2. Dipole-Dipole Interactions

• Description: Dipole-dipole interactions occur between the positive end of one polar molecule and the negative end of another. These forces are stronger than London dispersion forces but weaker than hydrogen bonds.
• Example: In hydrogen chloride (HCl), the positive end of the HCl molecule (hydrogen) is attracted to the negative end (chlorine) of another HCl molecule.

3. Hydrogen Bonding

• Description: Hydrogen bonding is a special type of dipole-dipole interaction that occurs when a hydrogen atom bonded to a highly electronegative atom (such as nitrogen, oxygen, or fluorine) is attracted to an electronegative atom in a nearby molecule. This is one of the strongest intermolecular forces.
• Example: In water (H₂O), the hydrogen atoms of one water molecule form hydrogen bonds with the oxygen atom of another water molecule, leading to water’s high boiling point.

4. Ion-Dipole Interactions

• Description: Ion-dipole interactions are the forces of attraction between an ion and a polar molecule. These interactions are significant in solutions where ionic compounds are dissolved in polar solvents.
• Example: When sodium chloride (NaCl) dissolves in water, the sodium ions (Na⁺) are attracted to the negative end (oxygen) of water molecules, and the chloride ions (Cl⁻) are attracted to the positive end (hydrogen) of water molecules.

Factors Affecting Intermolecular Forces

1. Molecular Size and Shape: Larger molecules with more electrons have stronger London dispersion forces; linear molecules have stronger dispersion forces than branched ones.
2. Polarity: Polar molecules exhibit stronger dipole-dipole interactions; the greater the polarity, the stronger the interactions.
3. Hydrogen Bonding: Molecules with hydrogen atoms bonded to N, O, or F show strong hydrogen bonding, enhancing intermolecular forces.
4. Ion Presence: Ion-dipole interactions in solutions with ionic compounds are stronger than other intermolecular forces.
5. Molecular Symmetry: Symmetrical molecules have weaker dipole-dipole interactions, while asymmetrical molecules have stronger ones.

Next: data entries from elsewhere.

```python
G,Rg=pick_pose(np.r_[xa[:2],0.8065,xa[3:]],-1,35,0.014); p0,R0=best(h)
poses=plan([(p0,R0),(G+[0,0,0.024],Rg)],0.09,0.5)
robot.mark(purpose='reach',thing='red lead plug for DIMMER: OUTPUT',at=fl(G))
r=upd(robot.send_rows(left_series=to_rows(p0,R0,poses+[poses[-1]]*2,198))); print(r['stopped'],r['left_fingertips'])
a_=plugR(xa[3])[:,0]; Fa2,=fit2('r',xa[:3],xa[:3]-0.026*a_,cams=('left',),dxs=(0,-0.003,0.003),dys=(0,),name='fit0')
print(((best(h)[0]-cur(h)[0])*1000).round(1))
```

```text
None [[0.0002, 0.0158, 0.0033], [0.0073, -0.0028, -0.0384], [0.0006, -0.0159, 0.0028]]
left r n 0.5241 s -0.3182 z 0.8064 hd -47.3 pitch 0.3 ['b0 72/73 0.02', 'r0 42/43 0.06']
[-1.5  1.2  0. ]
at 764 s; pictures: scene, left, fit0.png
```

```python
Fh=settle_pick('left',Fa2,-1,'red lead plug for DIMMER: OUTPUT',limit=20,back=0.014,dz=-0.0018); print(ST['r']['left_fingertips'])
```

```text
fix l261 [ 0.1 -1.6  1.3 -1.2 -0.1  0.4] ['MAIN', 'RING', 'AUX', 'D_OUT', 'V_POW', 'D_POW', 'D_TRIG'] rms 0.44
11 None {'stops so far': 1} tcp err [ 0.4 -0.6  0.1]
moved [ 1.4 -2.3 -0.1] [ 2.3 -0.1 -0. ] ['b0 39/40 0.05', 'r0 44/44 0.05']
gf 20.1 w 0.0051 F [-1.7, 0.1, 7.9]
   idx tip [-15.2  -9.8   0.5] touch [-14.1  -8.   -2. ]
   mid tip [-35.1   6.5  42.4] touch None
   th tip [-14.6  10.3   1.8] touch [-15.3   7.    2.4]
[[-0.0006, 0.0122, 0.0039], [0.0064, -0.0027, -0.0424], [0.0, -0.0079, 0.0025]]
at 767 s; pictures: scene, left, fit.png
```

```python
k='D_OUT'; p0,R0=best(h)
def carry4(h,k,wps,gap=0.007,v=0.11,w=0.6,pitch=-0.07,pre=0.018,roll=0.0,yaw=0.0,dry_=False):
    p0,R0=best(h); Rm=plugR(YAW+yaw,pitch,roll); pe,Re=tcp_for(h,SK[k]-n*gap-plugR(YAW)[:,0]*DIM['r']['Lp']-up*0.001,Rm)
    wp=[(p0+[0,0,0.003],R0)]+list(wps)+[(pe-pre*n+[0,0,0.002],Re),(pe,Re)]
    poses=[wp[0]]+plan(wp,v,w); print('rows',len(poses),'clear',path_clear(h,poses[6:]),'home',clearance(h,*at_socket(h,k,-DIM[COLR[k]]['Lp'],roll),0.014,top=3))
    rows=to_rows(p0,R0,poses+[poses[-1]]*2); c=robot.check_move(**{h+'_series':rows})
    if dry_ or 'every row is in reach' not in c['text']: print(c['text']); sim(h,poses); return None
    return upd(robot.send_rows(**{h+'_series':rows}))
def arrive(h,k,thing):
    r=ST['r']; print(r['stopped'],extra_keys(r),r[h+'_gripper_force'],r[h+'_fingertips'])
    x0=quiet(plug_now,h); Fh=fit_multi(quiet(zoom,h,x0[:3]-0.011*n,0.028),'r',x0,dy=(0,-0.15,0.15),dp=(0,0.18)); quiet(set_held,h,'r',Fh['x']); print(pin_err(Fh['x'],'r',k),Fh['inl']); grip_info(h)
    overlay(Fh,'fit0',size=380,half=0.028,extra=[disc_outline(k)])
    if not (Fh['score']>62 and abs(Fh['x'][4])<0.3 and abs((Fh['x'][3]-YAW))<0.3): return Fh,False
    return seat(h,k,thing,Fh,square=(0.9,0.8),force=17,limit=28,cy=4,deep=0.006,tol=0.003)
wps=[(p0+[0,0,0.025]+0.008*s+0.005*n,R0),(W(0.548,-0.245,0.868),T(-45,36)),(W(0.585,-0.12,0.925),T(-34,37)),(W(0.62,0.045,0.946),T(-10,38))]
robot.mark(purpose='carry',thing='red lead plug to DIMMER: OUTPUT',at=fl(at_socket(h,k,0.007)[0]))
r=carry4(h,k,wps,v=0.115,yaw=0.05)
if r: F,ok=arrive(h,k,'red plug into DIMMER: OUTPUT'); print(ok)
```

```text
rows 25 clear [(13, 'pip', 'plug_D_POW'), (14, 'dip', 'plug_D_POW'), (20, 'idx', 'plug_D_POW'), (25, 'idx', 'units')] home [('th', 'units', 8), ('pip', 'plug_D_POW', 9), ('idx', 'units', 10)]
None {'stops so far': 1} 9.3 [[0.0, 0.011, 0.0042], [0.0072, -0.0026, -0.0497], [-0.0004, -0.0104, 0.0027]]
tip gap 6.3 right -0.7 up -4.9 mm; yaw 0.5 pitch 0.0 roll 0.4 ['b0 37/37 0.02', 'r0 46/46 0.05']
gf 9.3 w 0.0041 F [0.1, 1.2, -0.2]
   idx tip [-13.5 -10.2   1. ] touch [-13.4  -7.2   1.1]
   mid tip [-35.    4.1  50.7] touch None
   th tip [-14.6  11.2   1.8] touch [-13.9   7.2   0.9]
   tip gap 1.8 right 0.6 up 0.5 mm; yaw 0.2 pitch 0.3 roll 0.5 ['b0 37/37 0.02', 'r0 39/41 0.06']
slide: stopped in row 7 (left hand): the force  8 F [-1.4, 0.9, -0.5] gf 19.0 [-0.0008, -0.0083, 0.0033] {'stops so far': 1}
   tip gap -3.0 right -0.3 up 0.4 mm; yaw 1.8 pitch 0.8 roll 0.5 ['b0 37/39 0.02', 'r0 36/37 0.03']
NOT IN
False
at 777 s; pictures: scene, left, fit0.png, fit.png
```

Physical Properties Influenced by Intermolecular Forces(IMFs)

1. Boiling and Melting Points: Stronger IMFs lead to higher boiling and melting points (e.g., water has a high boiling point due to hydrogen bonding).
2. Viscosity: Substances with stronger IMFs have higher viscosity (e.g., glycerol has high viscosity due to hydrogen bonding).
3. Surface Tension: Strong IMFs result in higher surface tension (e.g., water has high surface tension due to hydrogen bonding).
4. Solubility: “Like dissolves like” principle, where similar IMFs enhance solubility (e.g., NaCl dissolves in water due to ion-dipole interactions).
5. Capillary Action: Influenced by cohesive and adhesive forces, affecting liquid flow in narrow spaces (e.g., water rises in thin glass tubes due to hydrogen bonding).
6. Vapor Pressure: Weaker IMFs result in higher vapor pressures (e.g., ether has higher vapor pressure than water due to weaker London dispersion forces).
7. Heat of Vaporization: Higher for substances with stronger IMFs (e.g., water has a high heat of vaporization due to strong hydrogen bonding).

Comparing Intermolecular Forces

Examples

1. Methane (CH₄): Nonpolar molecules exhibit weak, temporary dipoles, leading to London dispersion forces.
2. Iodine (I₂): A larger nonpolar molecule with stronger London dispersion forces due to increased electron cloud.
3. Acetone (CH₃COCH₃): Polar molecule with a permanent dipole moment leading to dipole-dipole attractions.
4. Ethanol (C₂H₅OH): Presence of an -OH group bonded to hydrogen, allowing strong hydrogen bonding.
5. Magnesium chloride (MgCl₂) in water (H₂O): Mg²⁺ and Cl⁻ ions interact strongly with the polar water molecules.